Brace for earnings fallout as Chinese firms warn of production setbacks in Covid-19 lockdown cities
- Almost 100 companies have flagged disruptions to business and production facilities in lockdown cities across mainland China
- Earnings to turn uglier in the second quarter as lockdowns in major hubs like Shanghai show no sign of ending

The 98 companies on the Shanghai and Shenzhen exchanges probably saw a slowdown in earnings growth last quarter, because of production halts or supply-chain disruptions, according to analysts at Zheshang Securities based on stock-exchange disclosures.
The affected industries include everything from construction and clothing to food and household appliances, they added.

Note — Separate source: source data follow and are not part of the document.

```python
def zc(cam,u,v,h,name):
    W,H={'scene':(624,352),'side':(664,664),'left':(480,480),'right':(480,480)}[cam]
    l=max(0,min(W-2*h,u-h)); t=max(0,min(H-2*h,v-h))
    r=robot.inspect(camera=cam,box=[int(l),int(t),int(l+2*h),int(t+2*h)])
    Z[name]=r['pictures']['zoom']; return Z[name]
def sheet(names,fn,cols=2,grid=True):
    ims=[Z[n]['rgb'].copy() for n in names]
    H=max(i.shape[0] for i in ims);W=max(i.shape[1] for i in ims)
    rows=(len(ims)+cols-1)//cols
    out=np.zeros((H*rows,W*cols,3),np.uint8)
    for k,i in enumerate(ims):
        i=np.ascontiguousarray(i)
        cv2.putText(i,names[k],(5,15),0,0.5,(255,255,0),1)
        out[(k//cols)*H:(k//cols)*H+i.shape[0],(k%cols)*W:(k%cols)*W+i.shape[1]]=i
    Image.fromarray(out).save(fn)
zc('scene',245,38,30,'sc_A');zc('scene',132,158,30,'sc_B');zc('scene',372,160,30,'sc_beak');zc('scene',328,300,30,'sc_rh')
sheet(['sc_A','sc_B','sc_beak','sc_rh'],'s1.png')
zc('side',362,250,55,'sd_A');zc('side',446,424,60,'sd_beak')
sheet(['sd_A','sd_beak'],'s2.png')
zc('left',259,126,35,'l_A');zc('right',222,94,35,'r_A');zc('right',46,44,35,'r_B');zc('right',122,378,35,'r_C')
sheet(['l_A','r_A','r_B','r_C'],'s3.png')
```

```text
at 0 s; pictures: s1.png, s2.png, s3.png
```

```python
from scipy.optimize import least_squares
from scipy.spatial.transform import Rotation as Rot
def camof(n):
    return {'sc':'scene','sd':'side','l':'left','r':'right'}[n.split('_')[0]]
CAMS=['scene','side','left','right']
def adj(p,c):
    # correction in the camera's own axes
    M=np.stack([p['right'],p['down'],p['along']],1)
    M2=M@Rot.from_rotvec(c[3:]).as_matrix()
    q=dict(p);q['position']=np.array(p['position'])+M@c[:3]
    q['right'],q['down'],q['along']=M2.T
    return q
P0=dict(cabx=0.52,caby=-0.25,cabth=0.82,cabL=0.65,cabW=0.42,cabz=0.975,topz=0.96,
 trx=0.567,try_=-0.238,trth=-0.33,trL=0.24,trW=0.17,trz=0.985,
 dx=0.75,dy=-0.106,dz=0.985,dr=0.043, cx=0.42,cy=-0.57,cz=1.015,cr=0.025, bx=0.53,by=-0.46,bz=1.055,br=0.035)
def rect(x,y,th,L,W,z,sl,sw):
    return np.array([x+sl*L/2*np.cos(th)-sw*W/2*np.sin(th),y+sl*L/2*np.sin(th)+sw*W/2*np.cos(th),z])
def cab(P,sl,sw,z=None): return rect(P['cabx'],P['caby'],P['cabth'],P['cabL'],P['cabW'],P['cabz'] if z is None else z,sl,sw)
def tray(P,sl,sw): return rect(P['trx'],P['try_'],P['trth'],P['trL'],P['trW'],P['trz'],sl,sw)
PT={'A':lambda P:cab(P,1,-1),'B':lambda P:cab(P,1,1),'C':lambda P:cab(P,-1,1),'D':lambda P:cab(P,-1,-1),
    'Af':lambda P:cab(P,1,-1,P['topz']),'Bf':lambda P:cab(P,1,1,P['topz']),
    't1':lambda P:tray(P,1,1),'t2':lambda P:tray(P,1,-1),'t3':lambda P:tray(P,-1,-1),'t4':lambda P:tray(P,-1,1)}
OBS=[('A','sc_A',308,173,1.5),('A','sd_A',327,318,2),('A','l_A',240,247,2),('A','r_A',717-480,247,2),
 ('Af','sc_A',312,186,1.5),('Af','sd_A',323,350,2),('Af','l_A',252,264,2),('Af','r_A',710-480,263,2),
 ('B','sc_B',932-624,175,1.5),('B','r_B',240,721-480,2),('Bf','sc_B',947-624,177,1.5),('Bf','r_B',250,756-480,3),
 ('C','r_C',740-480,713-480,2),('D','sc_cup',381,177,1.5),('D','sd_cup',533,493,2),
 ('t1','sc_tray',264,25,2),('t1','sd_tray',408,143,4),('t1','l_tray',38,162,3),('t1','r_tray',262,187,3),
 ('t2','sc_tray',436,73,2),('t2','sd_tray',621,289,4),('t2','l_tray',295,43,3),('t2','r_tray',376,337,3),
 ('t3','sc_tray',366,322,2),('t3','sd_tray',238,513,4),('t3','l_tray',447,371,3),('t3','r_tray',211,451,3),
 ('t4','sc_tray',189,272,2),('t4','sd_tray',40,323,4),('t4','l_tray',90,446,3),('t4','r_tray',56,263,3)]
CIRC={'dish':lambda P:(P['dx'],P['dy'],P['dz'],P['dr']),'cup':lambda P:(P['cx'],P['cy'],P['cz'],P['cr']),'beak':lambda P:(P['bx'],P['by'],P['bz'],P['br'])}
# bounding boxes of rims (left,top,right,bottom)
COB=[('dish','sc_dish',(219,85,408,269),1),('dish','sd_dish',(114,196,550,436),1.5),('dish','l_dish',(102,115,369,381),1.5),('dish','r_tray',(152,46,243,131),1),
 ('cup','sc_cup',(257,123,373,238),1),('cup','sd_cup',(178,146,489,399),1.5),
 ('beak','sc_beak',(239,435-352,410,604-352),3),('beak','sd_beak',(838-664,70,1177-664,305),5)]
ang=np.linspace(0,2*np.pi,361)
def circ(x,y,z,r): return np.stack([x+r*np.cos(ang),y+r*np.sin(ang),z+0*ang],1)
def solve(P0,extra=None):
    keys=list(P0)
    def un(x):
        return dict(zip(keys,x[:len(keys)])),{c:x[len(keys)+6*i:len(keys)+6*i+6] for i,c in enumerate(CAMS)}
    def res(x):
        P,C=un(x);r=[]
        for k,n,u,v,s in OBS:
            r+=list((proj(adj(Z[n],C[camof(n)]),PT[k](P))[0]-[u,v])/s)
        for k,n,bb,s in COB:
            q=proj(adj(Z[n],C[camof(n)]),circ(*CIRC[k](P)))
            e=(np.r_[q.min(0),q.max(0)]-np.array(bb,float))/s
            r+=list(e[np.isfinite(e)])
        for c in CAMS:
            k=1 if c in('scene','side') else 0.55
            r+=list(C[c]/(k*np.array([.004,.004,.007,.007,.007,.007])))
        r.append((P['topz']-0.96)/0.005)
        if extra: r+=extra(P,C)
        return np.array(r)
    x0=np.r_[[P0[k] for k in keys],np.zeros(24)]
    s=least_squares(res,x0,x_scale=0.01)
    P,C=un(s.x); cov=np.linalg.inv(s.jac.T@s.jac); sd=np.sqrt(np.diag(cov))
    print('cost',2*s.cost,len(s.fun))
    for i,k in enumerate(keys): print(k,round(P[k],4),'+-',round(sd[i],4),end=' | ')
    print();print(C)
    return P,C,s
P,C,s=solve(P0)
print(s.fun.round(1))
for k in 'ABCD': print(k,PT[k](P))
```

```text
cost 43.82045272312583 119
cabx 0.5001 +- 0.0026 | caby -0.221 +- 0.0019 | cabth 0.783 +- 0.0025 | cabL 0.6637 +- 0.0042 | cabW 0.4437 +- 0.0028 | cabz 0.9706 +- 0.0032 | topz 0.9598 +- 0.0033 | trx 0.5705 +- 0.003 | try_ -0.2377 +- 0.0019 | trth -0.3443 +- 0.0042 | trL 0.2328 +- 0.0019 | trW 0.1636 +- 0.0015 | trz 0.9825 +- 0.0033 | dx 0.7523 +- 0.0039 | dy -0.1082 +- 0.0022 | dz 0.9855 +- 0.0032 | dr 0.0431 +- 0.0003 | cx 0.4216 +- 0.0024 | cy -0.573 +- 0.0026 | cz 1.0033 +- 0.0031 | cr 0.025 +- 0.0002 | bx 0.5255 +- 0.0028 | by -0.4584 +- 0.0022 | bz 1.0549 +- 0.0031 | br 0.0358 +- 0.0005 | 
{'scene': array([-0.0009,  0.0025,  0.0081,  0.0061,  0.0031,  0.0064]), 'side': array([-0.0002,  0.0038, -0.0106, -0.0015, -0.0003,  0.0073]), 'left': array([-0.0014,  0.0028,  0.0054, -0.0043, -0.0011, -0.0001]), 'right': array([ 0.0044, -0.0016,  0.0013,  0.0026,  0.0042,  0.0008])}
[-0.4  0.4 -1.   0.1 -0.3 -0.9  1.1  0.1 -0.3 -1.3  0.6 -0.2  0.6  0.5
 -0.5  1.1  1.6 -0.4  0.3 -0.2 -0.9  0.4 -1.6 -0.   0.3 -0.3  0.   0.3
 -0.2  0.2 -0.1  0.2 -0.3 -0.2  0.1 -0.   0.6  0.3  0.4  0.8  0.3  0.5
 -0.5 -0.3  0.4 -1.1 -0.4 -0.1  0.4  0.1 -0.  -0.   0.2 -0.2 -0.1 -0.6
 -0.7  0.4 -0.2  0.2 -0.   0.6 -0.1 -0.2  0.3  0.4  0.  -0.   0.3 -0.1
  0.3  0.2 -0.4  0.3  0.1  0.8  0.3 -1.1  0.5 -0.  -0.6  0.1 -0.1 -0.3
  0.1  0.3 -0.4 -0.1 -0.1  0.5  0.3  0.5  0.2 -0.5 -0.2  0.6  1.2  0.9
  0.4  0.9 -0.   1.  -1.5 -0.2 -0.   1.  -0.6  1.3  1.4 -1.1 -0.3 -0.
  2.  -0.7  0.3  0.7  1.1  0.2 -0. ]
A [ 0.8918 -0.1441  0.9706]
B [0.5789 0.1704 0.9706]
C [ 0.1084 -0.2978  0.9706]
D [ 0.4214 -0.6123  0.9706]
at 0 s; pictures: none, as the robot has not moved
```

Most of the companies are smaller enterprises, showing their vulnerability to the nation’s uncompromising pandemic-control measures.
“The first-quarter results should be okay as the full impact of the Shanghai lockdown won’t be felt yet,” said Wang Zheng, chief investment officer at Jingxi Investment Management in Shanghai. “The second-quarter number will be uglier and we will need to brace for that.”
The Shanghai Composite Index has fallen 12 per cent this year, making it the worst performer among major indices in the Asia-Pacific region. At least 20 provinces or municipalities have been placed under lockdown this year. Goldman Sachs said cities with high- and mid-risk districts accounted for a third of China’s economic output in the last two weeks of March.